Description: Although dominant effects of tasks on individuals' information-seeking behavior is accepted by many scholars, a limited number of studies has been conducted to reveal the nature of the relationship between tasks and information-seeking behavior. In their studies, some earlier researchers categorized tasks according to their complexity while others did the same according to the specifications of tasks. Two of the groundbreaking researchers in this area are Katriina Byström and Kalervo Järvelin who contributed to the understanding of the relationship between task complexity and information-seeking behavior. However, their findings also need empirical support for theory growth. In response to this need, this study attempts to test Byström and Järvelin's findings through a research using different research methods and applied in a police work environment. Other than providing empirical support for theory growth, this research is also expected to contribute to the understudied area of police information-seeking behavior. Both qualitative and quantitative data were collected from the participants who came from traffic, homicide, and anti-terrorism divisions of Ankara, Eskisehir, and Kirikkale Police Departments in Turkey.
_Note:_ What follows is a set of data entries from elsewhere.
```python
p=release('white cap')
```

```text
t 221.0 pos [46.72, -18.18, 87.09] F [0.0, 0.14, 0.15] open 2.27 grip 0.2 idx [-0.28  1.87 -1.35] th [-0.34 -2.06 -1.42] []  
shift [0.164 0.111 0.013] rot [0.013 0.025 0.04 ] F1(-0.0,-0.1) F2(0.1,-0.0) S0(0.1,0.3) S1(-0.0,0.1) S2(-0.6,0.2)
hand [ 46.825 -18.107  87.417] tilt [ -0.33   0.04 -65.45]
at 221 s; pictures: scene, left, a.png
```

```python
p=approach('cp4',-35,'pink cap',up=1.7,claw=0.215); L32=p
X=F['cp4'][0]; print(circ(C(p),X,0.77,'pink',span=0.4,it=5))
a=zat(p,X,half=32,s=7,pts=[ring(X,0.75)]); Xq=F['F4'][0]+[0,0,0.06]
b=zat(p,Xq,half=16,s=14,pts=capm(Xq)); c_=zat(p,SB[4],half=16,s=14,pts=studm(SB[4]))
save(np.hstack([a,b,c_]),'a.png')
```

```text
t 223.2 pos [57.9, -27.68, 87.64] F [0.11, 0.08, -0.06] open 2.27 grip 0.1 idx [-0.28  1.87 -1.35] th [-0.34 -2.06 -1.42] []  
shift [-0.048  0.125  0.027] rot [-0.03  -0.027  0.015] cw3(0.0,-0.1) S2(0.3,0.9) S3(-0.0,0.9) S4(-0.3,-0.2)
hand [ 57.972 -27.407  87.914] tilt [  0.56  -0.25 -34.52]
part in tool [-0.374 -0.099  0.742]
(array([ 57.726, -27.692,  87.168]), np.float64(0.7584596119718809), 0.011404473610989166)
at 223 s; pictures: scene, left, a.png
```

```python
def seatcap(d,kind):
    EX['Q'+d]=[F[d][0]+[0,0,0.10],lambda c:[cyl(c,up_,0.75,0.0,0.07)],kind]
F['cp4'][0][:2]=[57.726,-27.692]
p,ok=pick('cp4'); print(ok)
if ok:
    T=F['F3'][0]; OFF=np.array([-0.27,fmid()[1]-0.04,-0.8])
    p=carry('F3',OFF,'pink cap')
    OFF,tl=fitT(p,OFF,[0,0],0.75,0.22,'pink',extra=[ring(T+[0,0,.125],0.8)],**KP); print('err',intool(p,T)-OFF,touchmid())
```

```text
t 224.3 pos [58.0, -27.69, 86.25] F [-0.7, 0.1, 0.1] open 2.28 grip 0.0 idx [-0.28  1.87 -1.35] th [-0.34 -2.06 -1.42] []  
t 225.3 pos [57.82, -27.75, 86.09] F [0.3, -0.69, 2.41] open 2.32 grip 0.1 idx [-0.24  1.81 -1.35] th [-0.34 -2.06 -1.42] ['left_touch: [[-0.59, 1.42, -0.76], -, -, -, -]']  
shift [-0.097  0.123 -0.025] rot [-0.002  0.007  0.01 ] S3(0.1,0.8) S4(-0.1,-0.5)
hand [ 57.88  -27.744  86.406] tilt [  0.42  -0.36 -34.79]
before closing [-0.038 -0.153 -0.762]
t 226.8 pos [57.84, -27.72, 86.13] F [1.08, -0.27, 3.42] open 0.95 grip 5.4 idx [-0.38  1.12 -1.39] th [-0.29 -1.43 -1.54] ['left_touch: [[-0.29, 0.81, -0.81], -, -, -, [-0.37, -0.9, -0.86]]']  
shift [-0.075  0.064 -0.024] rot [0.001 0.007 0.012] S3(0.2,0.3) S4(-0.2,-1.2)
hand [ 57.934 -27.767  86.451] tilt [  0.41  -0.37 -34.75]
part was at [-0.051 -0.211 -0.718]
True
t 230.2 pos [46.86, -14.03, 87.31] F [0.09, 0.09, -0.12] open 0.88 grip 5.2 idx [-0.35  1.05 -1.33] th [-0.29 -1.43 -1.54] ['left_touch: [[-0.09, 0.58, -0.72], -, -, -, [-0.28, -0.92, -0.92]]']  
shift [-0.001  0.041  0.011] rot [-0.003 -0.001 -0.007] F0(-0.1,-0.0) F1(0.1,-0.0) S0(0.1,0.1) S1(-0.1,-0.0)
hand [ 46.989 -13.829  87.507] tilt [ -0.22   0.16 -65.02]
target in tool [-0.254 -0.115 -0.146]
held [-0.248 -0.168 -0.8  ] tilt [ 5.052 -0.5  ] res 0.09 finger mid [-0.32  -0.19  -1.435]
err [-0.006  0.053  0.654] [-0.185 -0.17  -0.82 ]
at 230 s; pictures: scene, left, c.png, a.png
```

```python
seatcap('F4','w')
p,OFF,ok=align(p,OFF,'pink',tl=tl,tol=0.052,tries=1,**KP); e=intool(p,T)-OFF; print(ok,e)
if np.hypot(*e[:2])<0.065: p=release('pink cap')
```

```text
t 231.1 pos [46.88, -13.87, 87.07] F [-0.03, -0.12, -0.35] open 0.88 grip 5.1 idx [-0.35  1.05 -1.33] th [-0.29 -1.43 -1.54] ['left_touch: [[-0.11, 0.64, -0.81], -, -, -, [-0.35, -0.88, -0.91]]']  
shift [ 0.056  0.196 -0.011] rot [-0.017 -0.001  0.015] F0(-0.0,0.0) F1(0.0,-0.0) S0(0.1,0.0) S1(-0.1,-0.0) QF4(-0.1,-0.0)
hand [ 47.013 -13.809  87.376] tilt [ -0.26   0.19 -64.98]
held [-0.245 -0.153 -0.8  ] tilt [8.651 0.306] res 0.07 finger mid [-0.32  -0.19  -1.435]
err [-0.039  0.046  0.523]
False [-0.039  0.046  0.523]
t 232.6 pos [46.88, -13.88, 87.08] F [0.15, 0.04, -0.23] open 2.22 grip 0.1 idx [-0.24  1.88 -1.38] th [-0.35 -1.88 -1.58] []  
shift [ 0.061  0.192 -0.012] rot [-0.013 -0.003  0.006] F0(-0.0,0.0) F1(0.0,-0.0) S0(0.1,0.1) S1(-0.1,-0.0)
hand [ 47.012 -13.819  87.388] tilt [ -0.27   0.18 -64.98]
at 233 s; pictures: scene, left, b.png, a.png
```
The participants identified terrorism cases as the most complex cases to solve, followed by homicide and traffic accident cases. Differences in the information-seeking behavior of three groups of police officers were examined through qualitative and quantitative data analysis. Oneway ANOVA technique and post hoc comparisons were used to analyze the quantitative data. In addition to shedding light on information-seeking behavior of police officers investigating related cases in Turkey, the results provided support for Byström and Järvelin's findings. For instance, the officers investigating more complex tasks used significantly more information sources than the others, while the use of external information sources was significantly higher in more complex cases.